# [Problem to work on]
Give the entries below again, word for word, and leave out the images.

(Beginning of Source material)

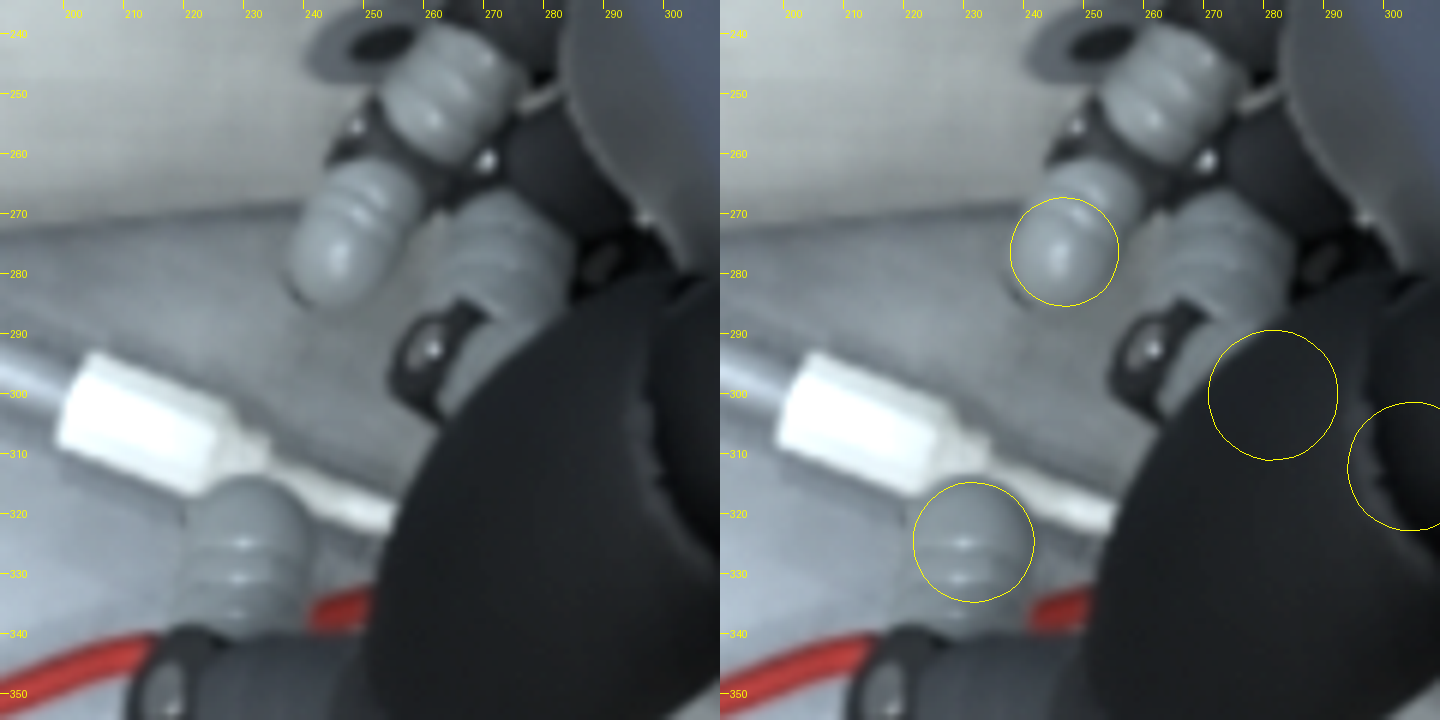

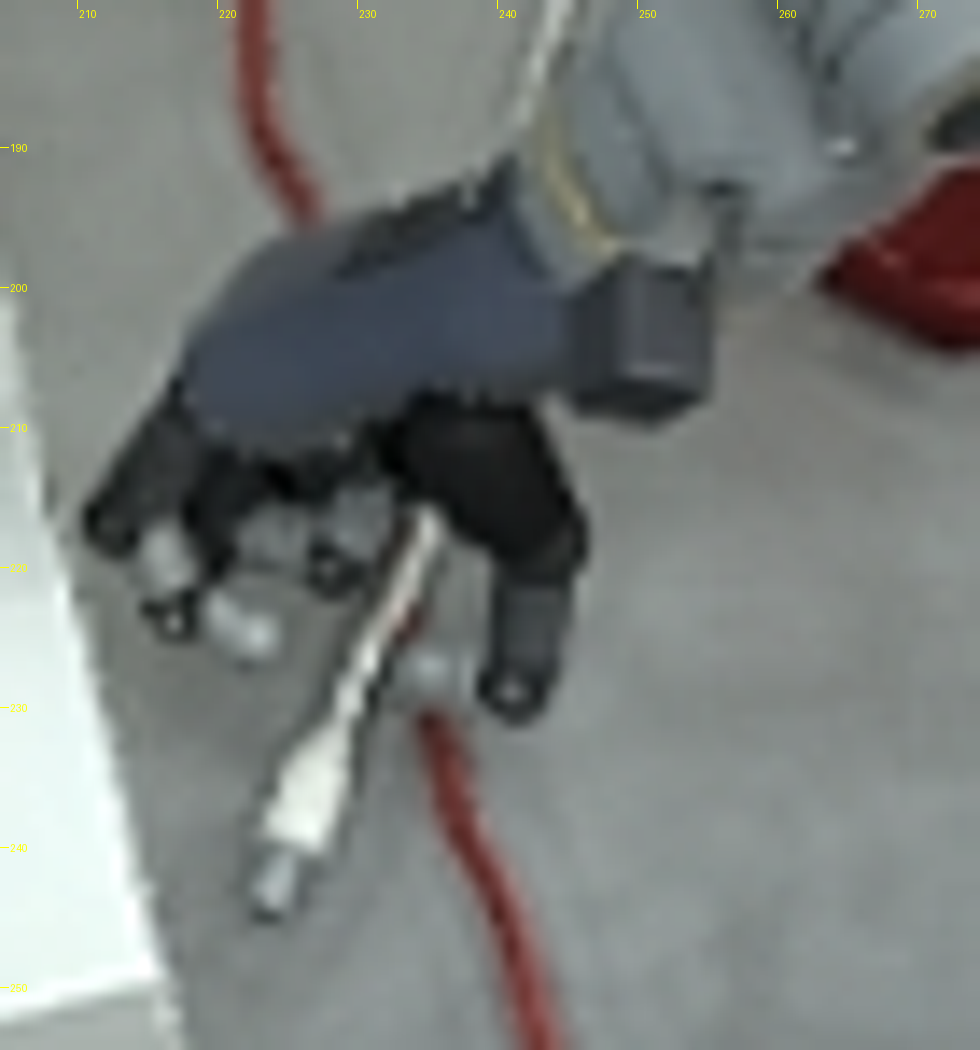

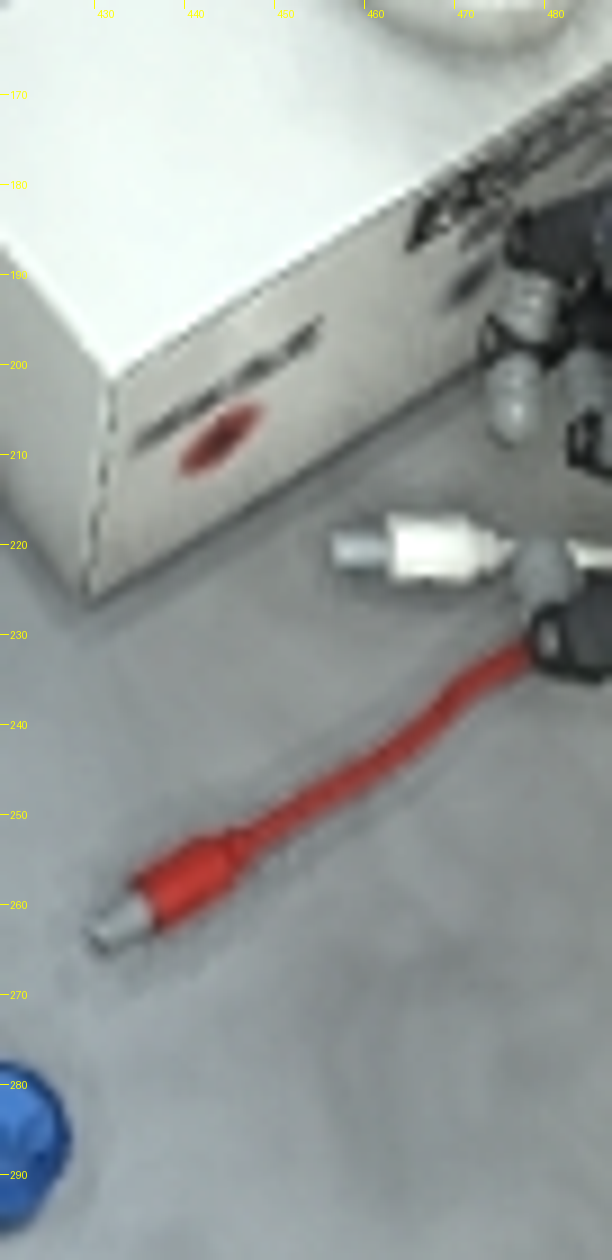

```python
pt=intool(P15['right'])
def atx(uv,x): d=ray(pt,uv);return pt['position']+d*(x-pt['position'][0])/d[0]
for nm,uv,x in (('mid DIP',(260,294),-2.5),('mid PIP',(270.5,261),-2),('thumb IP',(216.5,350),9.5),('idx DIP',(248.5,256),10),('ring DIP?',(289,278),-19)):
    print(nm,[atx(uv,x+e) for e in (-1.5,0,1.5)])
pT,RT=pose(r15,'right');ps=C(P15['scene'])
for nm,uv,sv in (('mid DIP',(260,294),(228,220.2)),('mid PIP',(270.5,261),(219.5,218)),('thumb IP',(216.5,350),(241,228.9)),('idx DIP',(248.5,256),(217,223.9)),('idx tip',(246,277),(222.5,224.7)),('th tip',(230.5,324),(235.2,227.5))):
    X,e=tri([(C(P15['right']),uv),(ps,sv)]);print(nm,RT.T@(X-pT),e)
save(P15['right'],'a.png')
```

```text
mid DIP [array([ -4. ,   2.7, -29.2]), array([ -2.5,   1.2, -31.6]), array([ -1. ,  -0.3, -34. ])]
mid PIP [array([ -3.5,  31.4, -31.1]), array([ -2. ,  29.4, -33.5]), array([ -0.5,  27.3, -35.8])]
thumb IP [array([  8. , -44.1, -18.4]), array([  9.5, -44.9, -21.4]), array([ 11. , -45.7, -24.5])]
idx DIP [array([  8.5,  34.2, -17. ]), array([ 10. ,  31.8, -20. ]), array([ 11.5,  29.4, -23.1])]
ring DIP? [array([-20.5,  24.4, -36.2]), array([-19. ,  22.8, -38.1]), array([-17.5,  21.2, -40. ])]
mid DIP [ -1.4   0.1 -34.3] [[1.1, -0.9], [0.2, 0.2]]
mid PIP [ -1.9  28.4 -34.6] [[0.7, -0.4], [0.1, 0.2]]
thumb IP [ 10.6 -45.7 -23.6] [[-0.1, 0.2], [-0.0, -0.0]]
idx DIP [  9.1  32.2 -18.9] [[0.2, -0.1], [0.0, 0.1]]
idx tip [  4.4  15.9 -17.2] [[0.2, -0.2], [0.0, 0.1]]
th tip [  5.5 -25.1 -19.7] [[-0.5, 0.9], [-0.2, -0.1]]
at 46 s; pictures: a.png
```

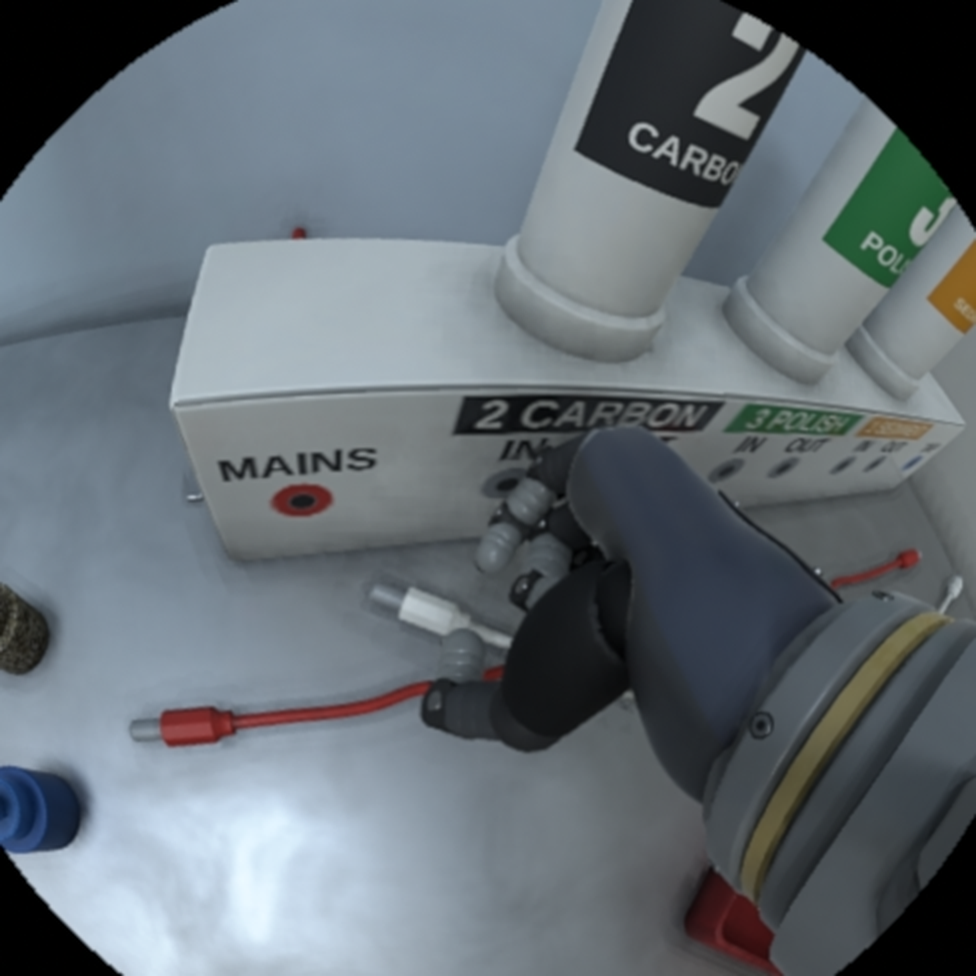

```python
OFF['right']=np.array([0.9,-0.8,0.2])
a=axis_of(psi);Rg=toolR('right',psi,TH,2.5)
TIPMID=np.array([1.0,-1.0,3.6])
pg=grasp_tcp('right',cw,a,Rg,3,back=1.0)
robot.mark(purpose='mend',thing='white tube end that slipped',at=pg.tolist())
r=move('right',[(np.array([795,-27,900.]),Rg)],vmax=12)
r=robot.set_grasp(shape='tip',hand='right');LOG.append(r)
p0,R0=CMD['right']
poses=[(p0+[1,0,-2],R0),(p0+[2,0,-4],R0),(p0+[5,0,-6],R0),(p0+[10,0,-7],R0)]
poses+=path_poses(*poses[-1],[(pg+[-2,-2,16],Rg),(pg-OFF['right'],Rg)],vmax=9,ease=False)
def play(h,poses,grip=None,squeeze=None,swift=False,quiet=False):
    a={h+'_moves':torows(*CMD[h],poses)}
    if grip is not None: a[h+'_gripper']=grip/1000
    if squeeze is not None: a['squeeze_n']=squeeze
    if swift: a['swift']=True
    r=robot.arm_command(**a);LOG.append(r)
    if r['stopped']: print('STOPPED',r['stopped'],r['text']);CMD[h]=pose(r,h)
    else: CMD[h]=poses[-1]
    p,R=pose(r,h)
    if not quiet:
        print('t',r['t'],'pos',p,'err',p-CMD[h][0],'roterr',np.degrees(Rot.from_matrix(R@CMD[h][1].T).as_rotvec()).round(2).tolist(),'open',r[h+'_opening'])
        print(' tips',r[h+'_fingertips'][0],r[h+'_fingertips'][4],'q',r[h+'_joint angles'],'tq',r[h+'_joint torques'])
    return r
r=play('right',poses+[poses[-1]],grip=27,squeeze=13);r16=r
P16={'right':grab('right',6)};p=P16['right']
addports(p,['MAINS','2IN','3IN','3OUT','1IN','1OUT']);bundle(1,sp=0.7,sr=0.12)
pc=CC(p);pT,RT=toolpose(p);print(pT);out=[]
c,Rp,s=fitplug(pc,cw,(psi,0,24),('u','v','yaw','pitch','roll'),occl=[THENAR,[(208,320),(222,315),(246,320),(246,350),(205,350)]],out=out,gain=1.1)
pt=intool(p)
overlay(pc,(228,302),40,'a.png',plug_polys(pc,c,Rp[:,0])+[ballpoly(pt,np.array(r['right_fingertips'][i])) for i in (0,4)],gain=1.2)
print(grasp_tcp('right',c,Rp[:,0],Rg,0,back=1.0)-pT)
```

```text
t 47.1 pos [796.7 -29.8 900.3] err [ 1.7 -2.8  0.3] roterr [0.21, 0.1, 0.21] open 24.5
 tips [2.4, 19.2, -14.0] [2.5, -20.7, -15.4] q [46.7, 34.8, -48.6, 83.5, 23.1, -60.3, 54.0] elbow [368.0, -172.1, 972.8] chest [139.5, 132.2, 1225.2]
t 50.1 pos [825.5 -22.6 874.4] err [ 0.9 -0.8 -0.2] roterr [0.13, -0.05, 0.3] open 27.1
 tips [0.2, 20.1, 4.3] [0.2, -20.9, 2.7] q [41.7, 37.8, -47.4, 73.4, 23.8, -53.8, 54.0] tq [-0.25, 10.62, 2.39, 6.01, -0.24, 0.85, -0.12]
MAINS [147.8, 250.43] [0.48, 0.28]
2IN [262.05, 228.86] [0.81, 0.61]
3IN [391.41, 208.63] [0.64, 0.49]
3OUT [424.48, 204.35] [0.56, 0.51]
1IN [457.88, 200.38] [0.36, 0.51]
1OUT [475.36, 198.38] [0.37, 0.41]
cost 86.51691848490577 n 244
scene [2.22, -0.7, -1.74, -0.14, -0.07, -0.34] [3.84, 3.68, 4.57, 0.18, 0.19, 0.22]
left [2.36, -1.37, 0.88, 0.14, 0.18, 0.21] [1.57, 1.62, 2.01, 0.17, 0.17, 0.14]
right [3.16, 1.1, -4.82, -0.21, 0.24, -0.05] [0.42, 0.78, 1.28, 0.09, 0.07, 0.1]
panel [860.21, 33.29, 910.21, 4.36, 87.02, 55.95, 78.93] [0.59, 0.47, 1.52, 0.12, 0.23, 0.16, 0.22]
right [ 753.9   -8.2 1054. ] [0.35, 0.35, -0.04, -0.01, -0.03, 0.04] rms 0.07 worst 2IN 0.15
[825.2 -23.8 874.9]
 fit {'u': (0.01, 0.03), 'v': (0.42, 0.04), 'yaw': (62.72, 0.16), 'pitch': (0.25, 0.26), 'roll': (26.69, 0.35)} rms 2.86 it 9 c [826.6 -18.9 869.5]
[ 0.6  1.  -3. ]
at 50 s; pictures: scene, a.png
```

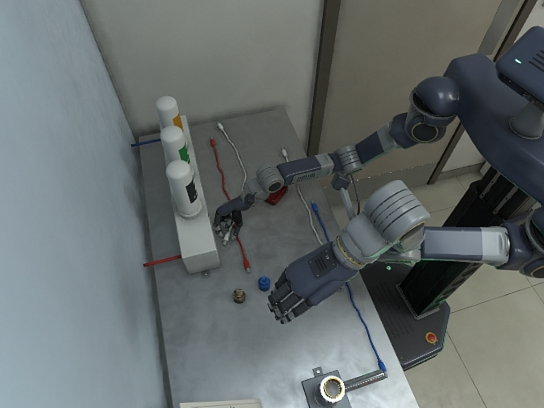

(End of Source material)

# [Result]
```python
pt=intool(P15['right'])
def atx(uv,x): d=ray(pt,uv);return pt['position']+d*(x-pt['position'][0])/d[0]
for nm,uv,x in (('mid DIP',(260,294),-2.5),('mid PIP',(270.5,261),-2),('thumb IP',(216.5,350),9.5),('idx DIP',(248.5,256),10),('ring DIP?',(289,278),-19)):
    print(nm,[atx(uv,x+e) for e in (-1.5,0,1.5)])
pT,RT=pose(r15,'right');ps=C(P15['scene'])
for nm,uv,sv in (('mid DIP',(260,294),(228,220.2)),('mid PIP',(270.5,261),(219.5,218)),('thumb IP',(216.5,350),(241,228.9)),('idx DIP',(248.5,256),(217,223.9)),('idx tip',(246,277),(222.5,224.7)),('th tip',(230.5,324),(235.2,227.5))):
    X,e=tri([(C(P15['right']),uv),(ps,sv)]);print(nm,RT.T@(X-pT),e)
save(P15['right'],'a.png')
```

```text
mid DIP [array([ -4. ,   2.7, -29.2]), array([ -2.5,   1.2, -31.6]), array([ -1. ,  -0.3, -34. ])]
mid PIP [array([ -3.5,  31.4, -31.1]), array([ -2. ,  29.4, -33.5]), array([ -0.5,  27.3, -35.8])]
thumb IP [array([  8. , -44.1, -18.4]), array([  9.5, -44.9, -21.4]), array([ 11. , -45.7, -24.5])]
idx DIP [array([  8.5,  34.2, -17. ]), array([ 10. ,  31.8, -20. ]), array([ 11.5,  29.4, -23.1])]
ring DIP? [array([-20.5,  24.4, -36.2]), array([-19. ,  22.8, -38.1]), array([-17.5,  21.2, -40. ])]
mid DIP [ -1.4   0.1 -34.3] [[1.1, -0.9], [0.2, 0.2]]
mid PIP [ -1.9  28.4 -34.6] [[0.7, -0.4], [0.1, 0.2]]
thumb IP [ 10.6 -45.7 -23.6] [[-0.1, 0.2], [-0.0, -0.0]]
idx DIP [  9.1  32.2 -18.9] [[0.2, -0.1], [0.0, 0.1]]
idx tip [  4.4  15.9 -17.2] [[0.2, -0.2], [0.0, 0.1]]
th tip [  5.5 -25.1 -19.7] [[-0.5, 0.9], [-0.2, -0.1]]
at 46 s; pictures: a.png
```


```python
OFF['right']=np.array([0.9,-0.8,0.2])
a=axis_of(psi);Rg=toolR('right',psi,TH,2.5)
TIPMID=np.array([1.0,-1.0,3.6])
pg=grasp_tcp('right',cw,a,Rg,3,back=1.0)
robot.mark(purpose='mend',thing='white tube end that slipped',at=pg.tolist())
r=move('right',[(np.array([795,-27,900.]),Rg)],vmax=12)
r=robot.set_grasp(shape='tip',hand='right');LOG.append(r)
p0,R0=CMD['right']
poses=[(p0+[1,0,-2],R0),(p0+[2,0,-4],R0),(p0+[5,0,-6],R0),(p0+[10,0,-7],R0)]
poses+=path_poses(*poses[-1],[(pg+[-2,-2,16],Rg),(pg-OFF['right'],Rg)],vmax=9,ease=False)
def play(h,poses,grip=None,squeeze=None,swift=False,quiet=False):
    a={h+'_moves':torows(*CMD[h],poses)}
    if grip is not None: a[h+'_gripper']=grip/1000
    if squeeze is not None: a['squeeze_n']=squeeze
    if swift: a['swift']=True
    r=robot.arm_command(**a);LOG.append(r)
    if r['stopped']: print('STOPPED',r['stopped'],r['text']);CMD[h]=pose(r,h)
    else: CMD[h]=poses[-1]
    p,R=pose(r,h)
    if not quiet:
        print('t',r['t'],'pos',p,'err',p-CMD[h][0],'roterr',np.degrees(Rot.from_matrix(R@CMD[h][1].T).as_rotvec()).round(2).tolist(),'open',r[h+'_opening'])
        print(' tips',r[h+'_fingertips'][0],r[h+'_fingertips'][4],'q',r[h+'_joint angles'],'tq',r[h+'_joint torques'])
    return r
r=play('right',poses+[poses[-1]],grip=27,squeeze=13);r16=r
P16={'right':grab('right',6)};p=P16['right']
addports(p,['MAINS','2IN','3IN','3OUT','1IN','1OUT']);bundle(1,sp=0.7,sr=0.12)
pc=CC(p);pT,RT=toolpose(p);print(pT);out=[]
c,Rp,s=fitplug(pc,cw,(psi,0,24),('u','v','yaw','pitch','roll'),occl=[THENAR,[(208,320),(222,315),(246,320),(246,350),(205,350)]],out=out,gain=1.1)
pt=intool(p)
overlay(pc,(228,302),40,'a.png',plug_polys(pc,c,Rp[:,0])+[ballpoly(pt,np.array(r['right_fingertips'][i])) for i in (0,4)],gain=1.2)
print(grasp_tcp('right',c,Rp[:,0],Rg,0,back=1.0)-pT)
```

```text
t 47.1 pos [796.7 -29.8 900.3] err [ 1.7 -2.8  0.3] roterr [0.21, 0.1, 0.21] open 24.5
 tips [2.4, 19.2, -14.0] [2.5, -20.7, -15.4] q [46.7, 34.8, -48.6, 83.5, 23.1, -60.3, 54.0] elbow [368.0, -172.1, 972.8] chest [139.5, 132.2, 1225.2]
t 50.1 pos [825.5 -22.6 874.4] err [ 0.9 -0.8 -0.2] roterr [0.13, -0.05, 0.3] open 27.1
 tips [0.2, 20.1, 4.3] [0.2, -20.9, 2.7] q [41.7, 37.8, -47.4, 73.4, 23.8, -53.8, 54.0] tq [-0.25, 10.62, 2.39, 6.01, -0.24, 0.85, -0.12]
MAINS [147.8, 250.43] [0.48, 0.28]
2IN [262.05, 228.86] [0.81, 0.61]
3IN [391.41, 208.63] [0.64, 0.49]
3OUT [424.48, 204.35] [0.56, 0.51]
1IN [457.88, 200.38] [0.36, 0.51]
1OUT [475.36, 198.38] [0.37, 0.41]
cost 86.51691848490577 n 244
scene [2.22, -0.7, -1.74, -0.14, -0.07, -0.34] [3.84, 3.68, 4.57, 0.18, 0.19, 0.22]
left [2.36, -1.37, 0.88, 0.14, 0.18, 0.21] [1.57, 1.62, 2.01, 0.17, 0.17, 0.14]
right [3.16, 1.1, -4.82, -0.21, 0.24, -0.05] [0.42, 0.78, 1.28, 0.09, 0.07, 0.1]
panel [860.21, 33.29, 910.21, 4.36, 87.02, 55.95, 78.93] [0.59, 0.47, 1.52, 0.12, 0.23, 0.16, 0.22]
right [ 753.9   -8.2 1054. ] [0.35, 0.35, -0.04, -0.01, -0.03, 0.04] rms 0.07 worst 2IN 0.15
[825.2 -23.8 874.9]
 fit {'u': (0.01, 0.03), 'v': (0.42, 0.04), 'yaw': (62.72, 0.16), 'pitch': (0.25, 0.26), 'roll': (26.69, 0.35)} rms 2.86 it 9 c [826.6 -18.9 869.5]
[ 0.6  1.  -3. ]
at 50 s; pictures: scene, a.png
```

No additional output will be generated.